Mo’awiya had asked Ja’da bint al-Ash’ath to insert poison to him. Mo’awiya said to her: “If you kill him with poison, I will give you one hundred thousand (dirhams or dinars) and I will marry you to Yazeed.” When al-Hasan (as) died, Mo’awiya gave her the money but he did not marry her to Yazeed. He said to her: “I fear that you may do to my son as you have done to the son of the Messenger of Allah.” 12
Al-Mada’ini mentioned that al-Husayn bin al-Munthir ar-Raqqashi had said: “By Allah, Mo’awiya had not given al-Hasan his due of what he has promised him at all. He killed Hijr and his companions, appointed his son Yazeed as the caliph and poisoned al-Hasan.” 13
Abul Faraj al-Isfahani said in his book Maqatil at-Talibiyeen: “Mo’awiya wanted his son Yazeed to be paid homage (of the caliphate) and nothing was more difficult to him than the matter of al-Hasan bin Ali and Sa’d bin Abu Waqqas. He inserted poison to them and they both died.”
Ibn Abdul Birr mentioned in al-Istee’ab, biography of Imam Hasan (as), that Qatada and Abu Bakr bin Hafs had said: “Ja’da bint al-Ash’ath has put poison in the food of al-Hasan bin Ali.
Some people have said that Mo’awiya had asked her to do that.” 14
People knew well what horrible crime Mo’awiya had committed in Marj Athra’ when killing the great companions of the Prophet (S); Hijr bin Adiy and his companions. He killed them because they refused to curse Imam ‘Ali (as). They were among “..those who remember Allah standing and sitting and lying on their sides and reflect on the creation of the heavens and the earth: Our Lord! Thou hast not created this in vain! Glory be to Thee; save us then from the chastisement of the fire” (Qur’an 3:191).
They were killed in fifty-one A.H. All the Prophet’s companions and the companions’ successors censured this crime of Mo’awiya. All the historians, who have recorded the events of that year, have detailed this event in their books.
Mo’awiya has also killed Amr bin al-Hamq al-Khuza’iy, who was one of the great companions of the Prophet (S). His head was the first head that had been carried in Islam. He had no guilt save his love to Imam ‘Ali (as), who had loved Allah and His Messenger and Allah and His Messenger had loved him.
Mo’awiya was not satisfied with killing the great believers until he killed the closest one to him himself; Abdurrahman bin Khalid bin al-Waleed, who had fought with him in Siffeen and had allied with him on the enmity of Imam ‘Ali (as) and after that Mo’awiya had sold him cheaply.

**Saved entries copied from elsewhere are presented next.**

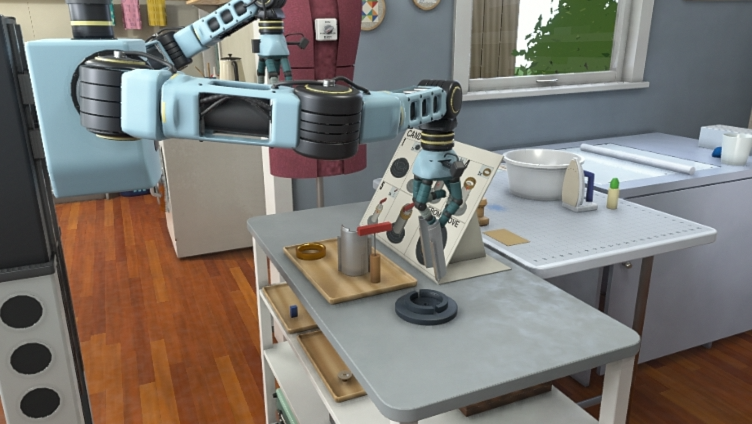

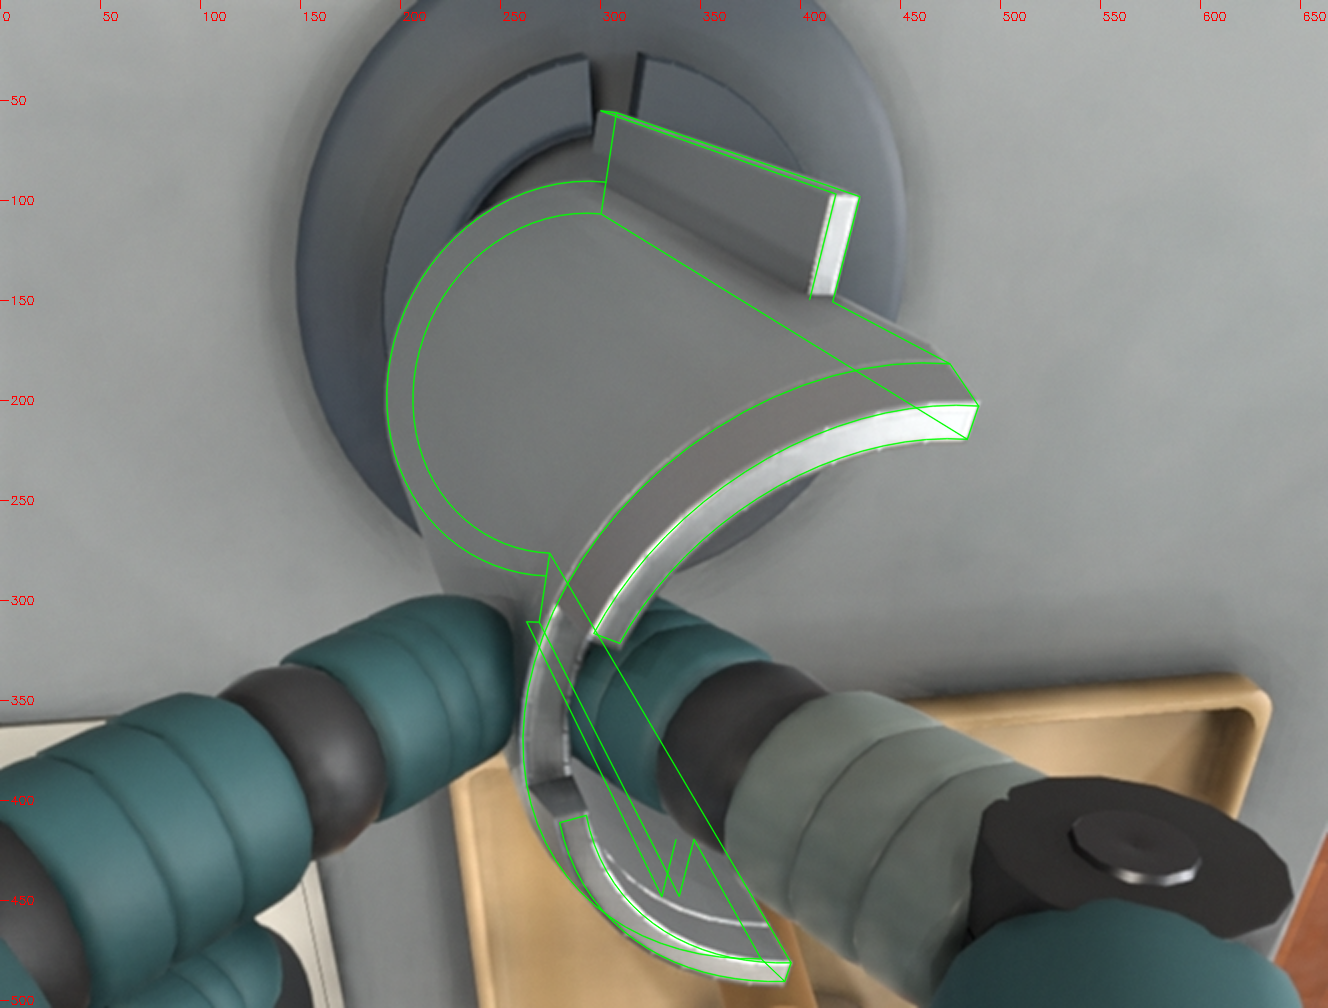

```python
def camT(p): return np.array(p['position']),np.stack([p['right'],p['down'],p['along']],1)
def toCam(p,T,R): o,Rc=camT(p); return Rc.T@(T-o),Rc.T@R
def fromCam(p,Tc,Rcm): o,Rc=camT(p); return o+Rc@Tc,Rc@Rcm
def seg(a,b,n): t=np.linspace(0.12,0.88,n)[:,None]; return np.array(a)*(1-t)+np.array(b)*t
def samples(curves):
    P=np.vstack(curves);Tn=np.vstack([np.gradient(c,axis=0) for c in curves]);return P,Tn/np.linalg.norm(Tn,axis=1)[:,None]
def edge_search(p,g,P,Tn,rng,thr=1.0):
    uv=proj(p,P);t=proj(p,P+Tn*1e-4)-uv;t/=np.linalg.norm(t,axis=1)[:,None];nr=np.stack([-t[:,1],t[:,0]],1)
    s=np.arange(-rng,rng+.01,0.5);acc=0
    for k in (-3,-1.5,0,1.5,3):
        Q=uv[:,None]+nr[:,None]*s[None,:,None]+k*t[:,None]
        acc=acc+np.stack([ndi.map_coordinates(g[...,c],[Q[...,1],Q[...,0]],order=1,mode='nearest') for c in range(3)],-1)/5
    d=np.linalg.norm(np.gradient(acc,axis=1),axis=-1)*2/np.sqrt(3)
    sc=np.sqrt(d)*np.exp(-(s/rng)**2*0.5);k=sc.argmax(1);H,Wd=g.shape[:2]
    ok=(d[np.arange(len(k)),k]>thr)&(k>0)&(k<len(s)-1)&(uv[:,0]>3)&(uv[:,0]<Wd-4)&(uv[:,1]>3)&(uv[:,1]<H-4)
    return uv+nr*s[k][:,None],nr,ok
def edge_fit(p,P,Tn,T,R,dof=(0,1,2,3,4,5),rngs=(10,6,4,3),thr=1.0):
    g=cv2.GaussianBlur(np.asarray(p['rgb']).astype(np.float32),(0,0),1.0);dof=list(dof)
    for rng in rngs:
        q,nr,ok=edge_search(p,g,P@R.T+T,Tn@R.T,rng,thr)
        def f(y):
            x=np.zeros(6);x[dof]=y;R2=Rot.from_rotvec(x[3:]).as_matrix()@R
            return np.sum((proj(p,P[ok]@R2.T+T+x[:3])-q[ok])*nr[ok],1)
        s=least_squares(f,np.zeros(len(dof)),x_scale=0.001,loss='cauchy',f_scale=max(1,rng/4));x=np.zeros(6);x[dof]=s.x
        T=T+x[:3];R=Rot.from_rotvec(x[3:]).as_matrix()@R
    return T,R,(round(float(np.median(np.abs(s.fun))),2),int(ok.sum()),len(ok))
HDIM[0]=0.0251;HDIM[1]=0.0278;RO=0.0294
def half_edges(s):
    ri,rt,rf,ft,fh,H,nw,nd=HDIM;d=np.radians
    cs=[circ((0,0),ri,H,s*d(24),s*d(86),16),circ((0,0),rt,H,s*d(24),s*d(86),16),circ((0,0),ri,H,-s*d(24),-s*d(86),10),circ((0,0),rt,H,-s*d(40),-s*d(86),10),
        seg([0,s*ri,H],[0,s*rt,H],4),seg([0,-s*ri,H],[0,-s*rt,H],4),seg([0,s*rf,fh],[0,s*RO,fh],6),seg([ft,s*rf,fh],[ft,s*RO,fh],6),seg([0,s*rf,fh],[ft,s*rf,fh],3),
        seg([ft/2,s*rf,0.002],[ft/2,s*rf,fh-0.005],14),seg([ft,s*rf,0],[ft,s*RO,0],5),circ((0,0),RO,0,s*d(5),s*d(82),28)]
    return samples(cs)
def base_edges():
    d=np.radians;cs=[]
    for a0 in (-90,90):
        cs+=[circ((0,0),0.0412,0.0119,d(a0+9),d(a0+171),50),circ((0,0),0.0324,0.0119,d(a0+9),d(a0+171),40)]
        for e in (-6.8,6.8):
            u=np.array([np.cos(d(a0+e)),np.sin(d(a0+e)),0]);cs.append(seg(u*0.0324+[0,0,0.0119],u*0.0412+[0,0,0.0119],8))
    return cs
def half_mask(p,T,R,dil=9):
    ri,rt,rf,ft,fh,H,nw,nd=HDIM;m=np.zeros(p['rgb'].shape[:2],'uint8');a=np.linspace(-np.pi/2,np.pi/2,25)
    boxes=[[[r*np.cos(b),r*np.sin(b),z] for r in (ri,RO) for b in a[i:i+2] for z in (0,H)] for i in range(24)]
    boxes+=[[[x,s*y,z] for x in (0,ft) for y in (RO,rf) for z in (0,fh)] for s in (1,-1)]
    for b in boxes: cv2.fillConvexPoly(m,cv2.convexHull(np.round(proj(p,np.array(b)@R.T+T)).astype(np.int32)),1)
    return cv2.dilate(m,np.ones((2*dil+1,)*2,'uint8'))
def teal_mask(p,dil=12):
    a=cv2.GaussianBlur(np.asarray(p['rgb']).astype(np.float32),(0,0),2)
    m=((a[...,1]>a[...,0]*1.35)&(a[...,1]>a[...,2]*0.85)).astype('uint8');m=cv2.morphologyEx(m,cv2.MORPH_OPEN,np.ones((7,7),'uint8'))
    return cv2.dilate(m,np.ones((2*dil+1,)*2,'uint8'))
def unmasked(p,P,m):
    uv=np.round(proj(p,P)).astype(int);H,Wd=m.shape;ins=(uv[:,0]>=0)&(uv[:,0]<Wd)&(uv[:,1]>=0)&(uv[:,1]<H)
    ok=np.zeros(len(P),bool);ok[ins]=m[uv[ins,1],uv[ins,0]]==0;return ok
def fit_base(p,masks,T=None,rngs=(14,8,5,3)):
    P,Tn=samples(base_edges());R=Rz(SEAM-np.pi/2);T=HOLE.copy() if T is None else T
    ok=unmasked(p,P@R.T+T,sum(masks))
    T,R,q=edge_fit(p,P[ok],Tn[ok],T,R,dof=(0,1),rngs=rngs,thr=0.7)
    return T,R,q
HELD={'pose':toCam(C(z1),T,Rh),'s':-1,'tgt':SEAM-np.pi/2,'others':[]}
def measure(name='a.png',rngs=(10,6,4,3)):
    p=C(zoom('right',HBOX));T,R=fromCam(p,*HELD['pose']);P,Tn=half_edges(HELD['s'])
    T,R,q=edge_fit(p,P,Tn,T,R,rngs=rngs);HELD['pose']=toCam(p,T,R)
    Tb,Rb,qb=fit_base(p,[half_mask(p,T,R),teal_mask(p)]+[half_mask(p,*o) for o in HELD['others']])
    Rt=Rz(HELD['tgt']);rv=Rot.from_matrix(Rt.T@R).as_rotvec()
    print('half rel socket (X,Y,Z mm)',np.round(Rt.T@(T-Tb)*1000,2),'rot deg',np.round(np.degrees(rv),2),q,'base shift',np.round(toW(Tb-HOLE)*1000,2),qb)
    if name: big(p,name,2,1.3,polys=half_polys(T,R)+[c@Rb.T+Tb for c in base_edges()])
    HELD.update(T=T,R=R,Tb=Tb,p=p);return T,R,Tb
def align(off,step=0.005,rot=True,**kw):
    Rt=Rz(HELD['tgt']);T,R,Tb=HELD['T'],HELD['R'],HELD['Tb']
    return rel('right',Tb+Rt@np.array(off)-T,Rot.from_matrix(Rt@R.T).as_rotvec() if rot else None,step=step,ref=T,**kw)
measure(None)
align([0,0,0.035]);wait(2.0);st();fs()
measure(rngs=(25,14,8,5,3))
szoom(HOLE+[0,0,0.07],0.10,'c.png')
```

He killed him for fear that people might choose him (as the caliph) instead of Yazeed. Refer to the biography of Abdurrahman in al-Istee’ab for details.
92. His bad deeds and his bad officials
If we wanted to mention all the verdicts that Mo’awiya had altered, the legal penalties he had annulled, the ordeals he had caused to people, the heresies he had invented during his reign and the unjust oppressors he had participated in his rule like al-Mugheerah bin Shu’ba, Amr bin al-Aas, Bisr bin Arta’a, Samra ibn Jundub, Marwan, Ibn as-Samt, Ziyad, Ibn Marjana, al-Waleed and their likes, who had suppressed the umma and subjected the people to severe torment by killing their men and capturing their women, we could not have enough ink and papers to mention all the terrible crimes that had been committed throughout long years of suffering. Praise be to Allah, Who has made us aware of the guidance of Ahlul Bayt (as) and the deviation of their enemies!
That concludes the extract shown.